ABC 19.08.08
HOY se reúne en Bruselas con carácter de urgencia la cumbre
de ministros de Asuntos Exteriores de la OTAN para intentar lograr una
respuesta común a la invasión rusa de Georgia. No hay que ser Merlín para
vaticinar que el resultado será una proclamación común que no contendrá nada
que pueda llamarse seriamente una respuesta a una agresión como la llevada a
cabo por el ejército ruso en territorio georgiano y a semejante violación de
todos los principios de las relaciones mutuas entre la OTAN y Moscú. Después de
su gran victoria en el Cáucaso, el zar Vladimir Putin va a cosechar un éxito
más con la escenificación de la profunda división que existe en el seno de la
Alianza Atlántica. Las democracias occidentales están aturdidas ante la
contundencia del matonismo ruso, asustadas ante una realidad rusa que no han
querido reconocer durante una década y muchas de ellas en pleno dilema sobre la
conveniencia de esconder su inoperancia, indiferencia o cobardía tras un «no
pasa nada» o un «sálvese quien pueda». Habrá una serie de países, especialmente
los más amenazados por la vecindad, el chantaje y los nuevos apetitos rusos,
que se unirán a Estados Unidos en el diagnóstico de que lo sucedido el 8 de
agosto cambia radicalmente -o confirma brutalmente el cambio- de la seguridad
europea de los últimos veinte años.
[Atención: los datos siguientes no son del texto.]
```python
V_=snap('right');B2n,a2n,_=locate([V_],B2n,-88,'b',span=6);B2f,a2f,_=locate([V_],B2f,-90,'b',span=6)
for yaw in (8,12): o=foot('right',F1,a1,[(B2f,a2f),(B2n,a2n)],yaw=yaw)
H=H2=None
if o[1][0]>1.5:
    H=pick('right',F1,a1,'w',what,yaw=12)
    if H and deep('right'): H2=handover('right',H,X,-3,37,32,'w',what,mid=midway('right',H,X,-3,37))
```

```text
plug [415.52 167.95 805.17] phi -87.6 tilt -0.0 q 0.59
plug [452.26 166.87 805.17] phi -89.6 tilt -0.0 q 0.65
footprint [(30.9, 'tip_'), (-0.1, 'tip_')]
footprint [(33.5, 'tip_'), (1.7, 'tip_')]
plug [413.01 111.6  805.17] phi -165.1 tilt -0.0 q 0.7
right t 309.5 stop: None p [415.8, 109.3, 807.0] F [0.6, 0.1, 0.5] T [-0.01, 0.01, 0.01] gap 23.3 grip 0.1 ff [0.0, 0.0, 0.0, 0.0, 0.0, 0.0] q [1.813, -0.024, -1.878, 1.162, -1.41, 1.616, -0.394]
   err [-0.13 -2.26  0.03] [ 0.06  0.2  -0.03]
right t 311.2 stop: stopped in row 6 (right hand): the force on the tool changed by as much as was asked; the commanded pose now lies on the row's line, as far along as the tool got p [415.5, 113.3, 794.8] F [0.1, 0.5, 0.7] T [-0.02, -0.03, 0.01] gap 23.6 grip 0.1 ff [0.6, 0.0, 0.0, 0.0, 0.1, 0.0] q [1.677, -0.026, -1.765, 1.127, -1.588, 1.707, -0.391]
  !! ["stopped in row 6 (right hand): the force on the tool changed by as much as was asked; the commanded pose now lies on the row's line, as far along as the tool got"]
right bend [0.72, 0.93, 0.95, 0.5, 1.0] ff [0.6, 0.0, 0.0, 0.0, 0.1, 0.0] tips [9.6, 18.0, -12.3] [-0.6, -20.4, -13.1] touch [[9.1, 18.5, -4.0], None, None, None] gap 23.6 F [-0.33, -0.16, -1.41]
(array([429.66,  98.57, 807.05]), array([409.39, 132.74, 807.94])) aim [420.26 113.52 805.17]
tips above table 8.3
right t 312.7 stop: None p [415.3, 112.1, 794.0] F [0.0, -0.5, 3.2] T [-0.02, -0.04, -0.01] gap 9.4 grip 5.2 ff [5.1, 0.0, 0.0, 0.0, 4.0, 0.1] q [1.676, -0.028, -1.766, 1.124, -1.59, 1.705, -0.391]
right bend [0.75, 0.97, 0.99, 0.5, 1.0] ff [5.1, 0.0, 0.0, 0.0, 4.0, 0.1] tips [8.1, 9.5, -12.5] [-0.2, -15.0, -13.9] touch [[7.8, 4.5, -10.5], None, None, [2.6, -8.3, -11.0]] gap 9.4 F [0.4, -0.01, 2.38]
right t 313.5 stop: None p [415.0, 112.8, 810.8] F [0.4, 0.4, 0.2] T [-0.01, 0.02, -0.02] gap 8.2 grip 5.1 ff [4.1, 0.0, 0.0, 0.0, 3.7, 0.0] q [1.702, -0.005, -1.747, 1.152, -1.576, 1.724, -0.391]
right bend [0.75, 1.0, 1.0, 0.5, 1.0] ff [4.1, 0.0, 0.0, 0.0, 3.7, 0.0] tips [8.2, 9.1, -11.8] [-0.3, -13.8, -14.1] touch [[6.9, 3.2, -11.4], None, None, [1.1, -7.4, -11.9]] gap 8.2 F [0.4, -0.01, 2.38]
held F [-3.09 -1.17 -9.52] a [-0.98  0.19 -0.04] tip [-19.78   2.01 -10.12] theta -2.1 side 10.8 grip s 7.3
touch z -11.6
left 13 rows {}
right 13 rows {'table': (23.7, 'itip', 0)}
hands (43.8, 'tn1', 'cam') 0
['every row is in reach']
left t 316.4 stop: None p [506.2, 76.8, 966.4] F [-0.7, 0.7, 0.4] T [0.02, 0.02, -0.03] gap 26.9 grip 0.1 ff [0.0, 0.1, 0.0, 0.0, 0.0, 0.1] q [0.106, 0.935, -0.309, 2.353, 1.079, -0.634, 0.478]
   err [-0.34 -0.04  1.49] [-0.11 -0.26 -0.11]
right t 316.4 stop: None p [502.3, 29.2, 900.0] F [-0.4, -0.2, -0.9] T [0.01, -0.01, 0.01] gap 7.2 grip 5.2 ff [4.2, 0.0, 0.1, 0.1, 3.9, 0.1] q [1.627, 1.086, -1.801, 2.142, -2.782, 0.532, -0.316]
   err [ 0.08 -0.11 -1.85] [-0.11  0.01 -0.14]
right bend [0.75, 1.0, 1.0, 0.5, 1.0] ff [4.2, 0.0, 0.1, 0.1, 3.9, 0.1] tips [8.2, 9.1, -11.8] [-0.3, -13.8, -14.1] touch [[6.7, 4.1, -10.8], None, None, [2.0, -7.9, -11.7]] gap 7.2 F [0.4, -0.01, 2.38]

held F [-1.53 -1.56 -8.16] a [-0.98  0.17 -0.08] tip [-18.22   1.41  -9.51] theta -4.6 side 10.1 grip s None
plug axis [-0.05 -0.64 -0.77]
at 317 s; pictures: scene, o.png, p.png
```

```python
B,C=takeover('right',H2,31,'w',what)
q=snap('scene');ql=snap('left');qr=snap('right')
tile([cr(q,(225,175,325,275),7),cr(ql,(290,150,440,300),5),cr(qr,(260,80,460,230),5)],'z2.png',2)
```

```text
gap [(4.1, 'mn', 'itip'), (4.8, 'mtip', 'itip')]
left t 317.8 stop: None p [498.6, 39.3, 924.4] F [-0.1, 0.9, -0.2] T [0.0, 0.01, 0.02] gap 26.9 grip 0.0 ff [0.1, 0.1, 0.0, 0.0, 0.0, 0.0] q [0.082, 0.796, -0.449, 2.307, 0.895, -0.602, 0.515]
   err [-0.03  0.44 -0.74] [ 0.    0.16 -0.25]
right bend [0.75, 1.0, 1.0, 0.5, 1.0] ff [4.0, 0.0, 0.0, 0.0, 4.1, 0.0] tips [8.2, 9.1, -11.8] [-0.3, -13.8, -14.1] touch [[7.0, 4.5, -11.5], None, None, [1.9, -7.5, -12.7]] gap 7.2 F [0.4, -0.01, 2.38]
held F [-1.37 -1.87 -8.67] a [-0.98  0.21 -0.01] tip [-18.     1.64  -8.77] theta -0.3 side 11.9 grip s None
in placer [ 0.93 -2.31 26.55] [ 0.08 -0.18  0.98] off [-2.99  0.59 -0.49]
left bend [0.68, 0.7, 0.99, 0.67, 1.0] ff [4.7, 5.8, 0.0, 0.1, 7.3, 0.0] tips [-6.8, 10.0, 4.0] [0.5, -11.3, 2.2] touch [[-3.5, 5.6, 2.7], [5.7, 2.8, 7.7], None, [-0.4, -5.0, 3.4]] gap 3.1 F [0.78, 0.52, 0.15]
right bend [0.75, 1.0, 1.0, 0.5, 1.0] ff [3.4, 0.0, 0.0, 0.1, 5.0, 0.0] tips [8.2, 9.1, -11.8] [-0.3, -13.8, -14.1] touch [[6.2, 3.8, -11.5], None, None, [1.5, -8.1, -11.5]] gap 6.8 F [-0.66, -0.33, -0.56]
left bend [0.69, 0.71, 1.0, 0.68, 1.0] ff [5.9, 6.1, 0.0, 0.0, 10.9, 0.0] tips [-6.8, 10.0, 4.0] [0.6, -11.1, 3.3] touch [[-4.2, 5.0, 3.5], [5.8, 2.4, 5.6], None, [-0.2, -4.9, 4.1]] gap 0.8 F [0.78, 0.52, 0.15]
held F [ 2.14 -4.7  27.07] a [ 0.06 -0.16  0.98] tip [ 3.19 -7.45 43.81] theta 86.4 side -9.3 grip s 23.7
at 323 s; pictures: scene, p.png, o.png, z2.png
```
En el otro lado estarán con más o menos
matices los que creen que pueden comprar su tranquilidad y la condescendencia
rusa con un desprecio a la suerte de Georgia, país pequeño que no interesa a
nadie.
En
realidad, la invasión de Georgia ha dinamitado definitivamente la relación de
confianza y cooperación entre Moscú y la OTAN que comenzaron a fraguar Ronald
Reagan y Mijail Gorbachov en Reykiavik. Concluyó felizmente la guerra fría y la
luna de miel llegó a los extremos en que George Bush hijo descubrió en Putin un
alma pura y sincera de la que uno puede fiarse. Todo eso lo vio el aun
presidente norteamericano en los ojos de pez del hombre del KGB. Todo se
perdonó e ignoró en aras de esta nueva amistad que creció sin cesar según se
convertían Rusia y sus ex soviéticos vecinos asiáticos en la oferta energética
alternativa a Oriente Medio. A pocos les importó la carnicería en Chechenia y a
casi nadie el aplastamiento de los grupos opositores rusos, la destrucción de la
prensa independiente, los asesinatos selectivos dentro y fuera de Rusia y la
consolidación del poder incontestado del chequista y su entorno. Ahora dicen
fuentes de la OTAN que «después de esto ya no existen discrepancias sobre la
auténtica naturaleza del régimen ruso». Un poco tarde, sobre todo para algunos.
Pero sería al menos un avance si del diagnóstico fueran capaces las democracias
de acordar medidas para el tratamiento. No se tomaron en serio las advertencias
de los países centroeuropeos, no se desarrolló estrategia alguna de contención
militar porque quien no aceptaba que «Rusia no es una amenaza para Europa» era
descalificado de inmediato como enemigo de la convivencia. Todo se ha visto
antes. Por supuesto que es plenamente cierto el paralelismo entre el caso de
Osetia y los Sudetes invadidos por Hitler en su día. Pero la división en la
OTAN hace que su impotencia de hoy evoque la que le era propia durante las
invasiones soviéticas de Hungría en 1956 y Checoslovaquia en 1968. Cuando no
tendría por qué serlo. Porque si el recurso militar era entonces como ahora
impensable, Occidente tiene muchos medios para hacer sentir a Rusia que para
las democracias vuelve a ser un régimen paria. Desde su exclusión o no admisión
en organismos internacionales a la implantación de un régimen severo de visados
y revisión de propiedades y depósitos que afecta ante todo a esos millonarios
cómplices del Kremlin, hay medidas que afectarían al prestigio del matón del
Kremlin. Pero para eso, la OTAN tendría que ser aún una alianza de principios e
intereses.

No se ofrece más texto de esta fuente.